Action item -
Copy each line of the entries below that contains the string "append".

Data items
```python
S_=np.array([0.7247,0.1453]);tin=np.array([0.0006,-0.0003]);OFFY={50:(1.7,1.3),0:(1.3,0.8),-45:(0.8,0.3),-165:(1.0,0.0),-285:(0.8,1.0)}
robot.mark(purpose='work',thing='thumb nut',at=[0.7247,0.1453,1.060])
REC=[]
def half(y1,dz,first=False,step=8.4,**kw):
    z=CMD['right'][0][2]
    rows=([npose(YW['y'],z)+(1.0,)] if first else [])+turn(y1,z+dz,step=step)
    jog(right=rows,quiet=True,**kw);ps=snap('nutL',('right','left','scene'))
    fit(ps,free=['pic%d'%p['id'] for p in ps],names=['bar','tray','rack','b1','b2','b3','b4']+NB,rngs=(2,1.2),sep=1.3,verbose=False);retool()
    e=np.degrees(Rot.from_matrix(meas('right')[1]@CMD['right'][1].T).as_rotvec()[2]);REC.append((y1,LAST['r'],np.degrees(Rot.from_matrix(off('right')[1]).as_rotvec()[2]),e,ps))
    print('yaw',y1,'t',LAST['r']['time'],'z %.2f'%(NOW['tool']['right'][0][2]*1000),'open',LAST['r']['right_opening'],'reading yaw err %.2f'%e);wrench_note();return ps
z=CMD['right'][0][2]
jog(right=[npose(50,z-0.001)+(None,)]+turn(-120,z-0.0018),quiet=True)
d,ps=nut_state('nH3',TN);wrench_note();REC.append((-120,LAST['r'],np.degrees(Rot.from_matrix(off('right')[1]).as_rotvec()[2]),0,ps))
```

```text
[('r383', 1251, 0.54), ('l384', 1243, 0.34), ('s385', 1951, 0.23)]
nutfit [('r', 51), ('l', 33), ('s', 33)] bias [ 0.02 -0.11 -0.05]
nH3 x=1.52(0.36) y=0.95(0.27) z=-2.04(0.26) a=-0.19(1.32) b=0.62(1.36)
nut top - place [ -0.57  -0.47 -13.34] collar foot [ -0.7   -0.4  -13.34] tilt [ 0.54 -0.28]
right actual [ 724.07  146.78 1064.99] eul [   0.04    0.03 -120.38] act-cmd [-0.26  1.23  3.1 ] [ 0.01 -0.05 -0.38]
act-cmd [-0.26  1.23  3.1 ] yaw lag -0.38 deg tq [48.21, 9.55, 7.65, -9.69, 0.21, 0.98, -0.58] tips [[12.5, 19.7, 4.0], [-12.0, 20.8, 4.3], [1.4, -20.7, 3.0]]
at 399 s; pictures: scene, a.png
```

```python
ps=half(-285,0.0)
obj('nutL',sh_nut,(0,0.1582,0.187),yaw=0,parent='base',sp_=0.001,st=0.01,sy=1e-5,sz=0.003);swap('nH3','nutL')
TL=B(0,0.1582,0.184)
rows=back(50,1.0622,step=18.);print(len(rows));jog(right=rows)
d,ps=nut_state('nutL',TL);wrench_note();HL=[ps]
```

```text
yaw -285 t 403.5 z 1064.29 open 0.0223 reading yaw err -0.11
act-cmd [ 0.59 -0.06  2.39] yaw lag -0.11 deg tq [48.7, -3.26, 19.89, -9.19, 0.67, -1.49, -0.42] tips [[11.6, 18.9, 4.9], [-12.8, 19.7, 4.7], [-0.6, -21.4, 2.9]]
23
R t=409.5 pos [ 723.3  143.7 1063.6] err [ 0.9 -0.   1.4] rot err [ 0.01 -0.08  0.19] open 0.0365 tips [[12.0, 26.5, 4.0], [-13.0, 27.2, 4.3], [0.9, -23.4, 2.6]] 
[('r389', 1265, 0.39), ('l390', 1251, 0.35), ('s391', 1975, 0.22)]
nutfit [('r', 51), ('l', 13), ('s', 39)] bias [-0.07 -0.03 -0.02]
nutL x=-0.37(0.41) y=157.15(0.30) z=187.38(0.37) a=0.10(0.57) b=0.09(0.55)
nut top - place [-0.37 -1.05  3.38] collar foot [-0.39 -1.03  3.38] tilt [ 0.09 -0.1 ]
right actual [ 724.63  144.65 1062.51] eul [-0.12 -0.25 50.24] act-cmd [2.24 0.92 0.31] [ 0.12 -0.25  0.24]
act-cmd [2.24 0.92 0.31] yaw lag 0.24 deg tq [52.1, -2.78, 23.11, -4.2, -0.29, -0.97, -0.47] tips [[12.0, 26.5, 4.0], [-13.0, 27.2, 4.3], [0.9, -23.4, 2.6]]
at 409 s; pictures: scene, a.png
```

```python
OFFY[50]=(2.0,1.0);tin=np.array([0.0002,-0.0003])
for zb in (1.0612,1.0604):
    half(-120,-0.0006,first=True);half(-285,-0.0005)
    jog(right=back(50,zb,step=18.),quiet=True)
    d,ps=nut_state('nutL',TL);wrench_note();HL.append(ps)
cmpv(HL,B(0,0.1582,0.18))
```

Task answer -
    e=np.degrees(Rot.from_matrix(meas('right')[1]@CMD['right'][1].T).as_rotvec()[2]);REC.append((y1,LAST['r'],np.degrees(Rot.from_matrix(off('right')[1]).as_rotvec()[2]),e,ps))
d,ps=nut_state('nH3',TN);wrench_note();REC.append((-120,LAST['r'],np.degrees(Rot.from_matrix(off('right')[1]).as_rotvec()[2]),0,ps))
    d,ps=nut_state('nutL',TL);wrench_note();HL.append(ps)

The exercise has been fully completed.